Branch Manager, Oriental Insurance Company Ltd. v. Meena Bania
2011-08-17
SONAM PHINTSO WANGDI
body2011
DigiLaw.ai
ORDER : S.P. Wangdi, J. 1. By filing the present appeal, the Appellant Insurance Company seeks to assail the award dated 15.09.2010, passed by the learned Motor Accident Claims Tribunal, South and West Sikkim at Namchi, in MACT Case No. 03 of 2009, by which the claimants/Respondents have been awarded compensation of Rs.41,66,660.00 (Rupees forth one lakhs sixty six thousand six hundred and sixty) only, with interest @ 10% per annum from the date of filing of the claim petition. 2. The grounds pressed on behalf of the Appellant at the time of hearing are the following : (i) That the ill-fated vehicle which met with the accident was carrying commercial materials when the vehicle was insured as a passenger vehicle, and therefore, the insured having violated one of the principle conditions of the policy, the award was not permissible. (ii) That one of the claims allowed being the agriculture income based on the certificate of income issued by the Block Development Officer (in short BDO) Exbt. 16 is erroneous as the competence of the BDO to issue such certificate has not been established. (iii) That the learned Tribunal awarding compensation against love and affection, pain and suffering deserves to be set aside as being impermissible under the law. 3. Mr. Tsewang Namgyal, learned Advocate, appearing on behalf of the claimants/Respondents, submits that the appeal is not maintainable since the grounds raised therein are alien to the provisions of Section 149(2) of the Motor Vehicles Act, 1988, apart from the plea that the finding of the Claims Tribunal on the aspects that are being assailed in the present appeal have been arrived at correctly based on the evidence available on the records. 4. Mr. Ajay Kumar Debnath, learned Advocate, appearing on behalf of the Appellant Insurance Company, seriously contended that the award is against the glaring evidence that the vehicle was carrying goods at the time of the accident, and, therefore, not covered under the Insurance Policy.

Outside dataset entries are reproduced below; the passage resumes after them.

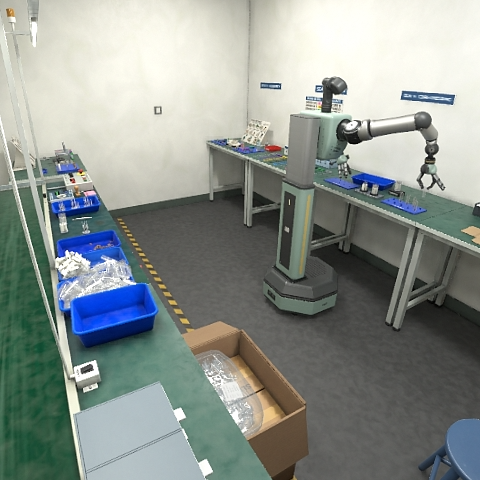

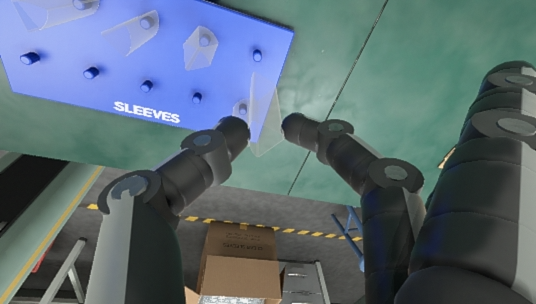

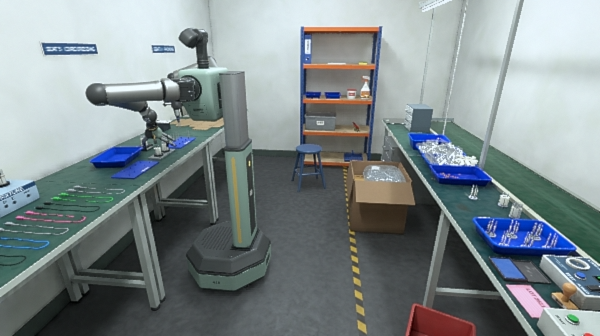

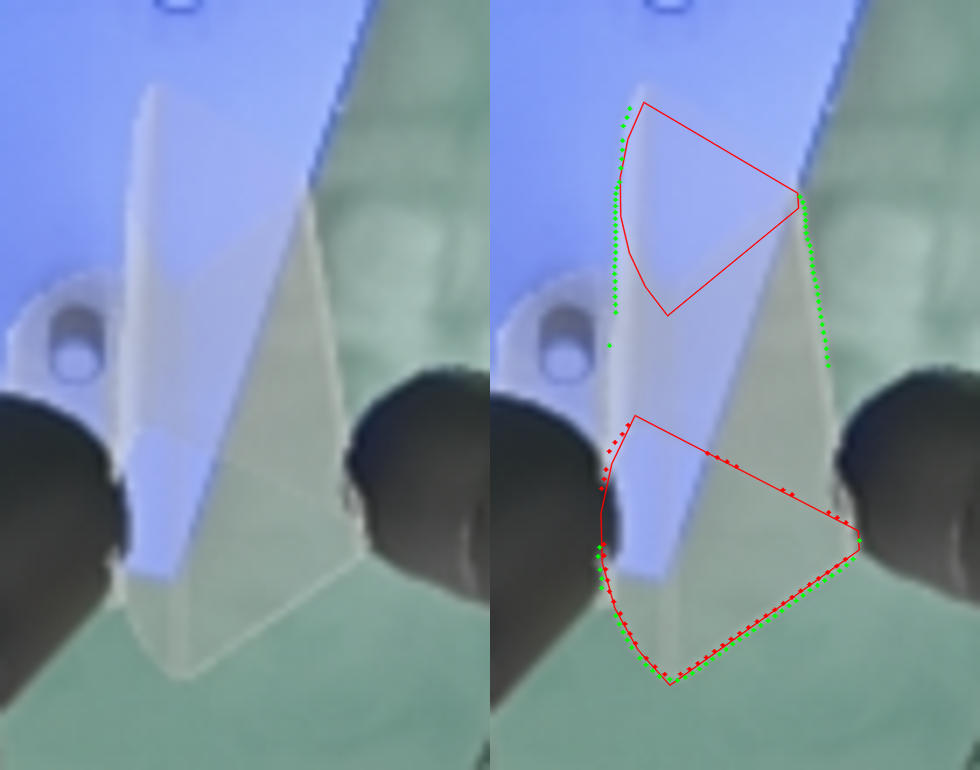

It was submitted that in any case, provisions in the Motor Rules permitting carriage of goods by passenger vehicles was by itself illegal, and, therefore, the award of compensation by application of such impermissible rule was liable to be set aside. Mr. Debnath referred to the decision of the Hon'ble Supreme Court in the case of Oriental Insurance Company v. Vimla Devi and Ors.

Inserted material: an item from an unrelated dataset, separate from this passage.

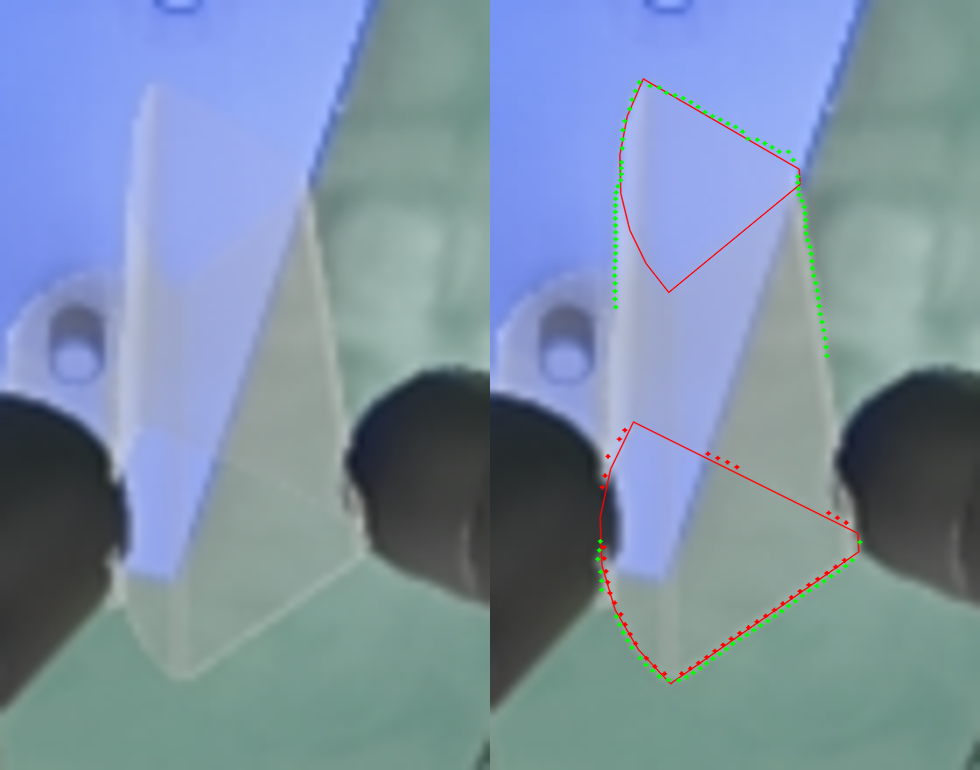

Mr. Debnath referred to the decision of the Hon'ble Supreme Court in the case of Oriental Insurance Company v. Vimla Devi and Ors. reported in Supreme 2 (2009) 231 particularly paragraph 4 thereof which is reproduced below: 4. The MACT and the High Court appear to have proceeded on erroneous premises that the premium was also paid in respect of goods and passengers. In the aforesaid circumstances we think it appropriate to remit the matter to the MACT to consider the original documents relating to payment of premium which have been summarized in the paper book the amount of premium paid, and determine the person from whom the recovery is to be made. Without expressing any opinion on the merits, we remit the matter to MACT for taking a decision. It shall permit the Appellant to produce such material or evidence which according to it has relevance. 5. Mr. Debnath also referred to the case of M/S National Insurance Company Ltd. v. Baljit Kaur and Ors. reported in (2004) 1 Supreme 3 , the relevant portion of which is reproduced below: 20. It is therefore, manifest that in spite of the amendment of 1994, the effect of the provision contained in Section 147 with respect to persons other than the owner of the goods or his authorized representative remains the same. Although the owner of the goods or his authorized representative would now be covered by the policy of insurance in respect of a goods vehicle, it was not the intention of the legislature to provide for the liability of the insurer with respect to passengers, especially gratuitous passengers, who were neither contemplated at the time the contract of insurance was entered into, nor any premium was paid to the extent of the benefit of insurance to such category of people. 21. The upshot of the aforementioned discussions is that instead and in place of the insurer the owner of the vehicle shall be liable to satisfy the decree. The question, however, would be as to whether keeping in view the fact that the law was not clear so long such a direction would be fair and equitable. We do not think so. We, therefore, clarify the legal position which shall have prospective effect. The Tribunal as also the High Court had proceeded in terms of the decisions of this Court in Satpal Singh (supra).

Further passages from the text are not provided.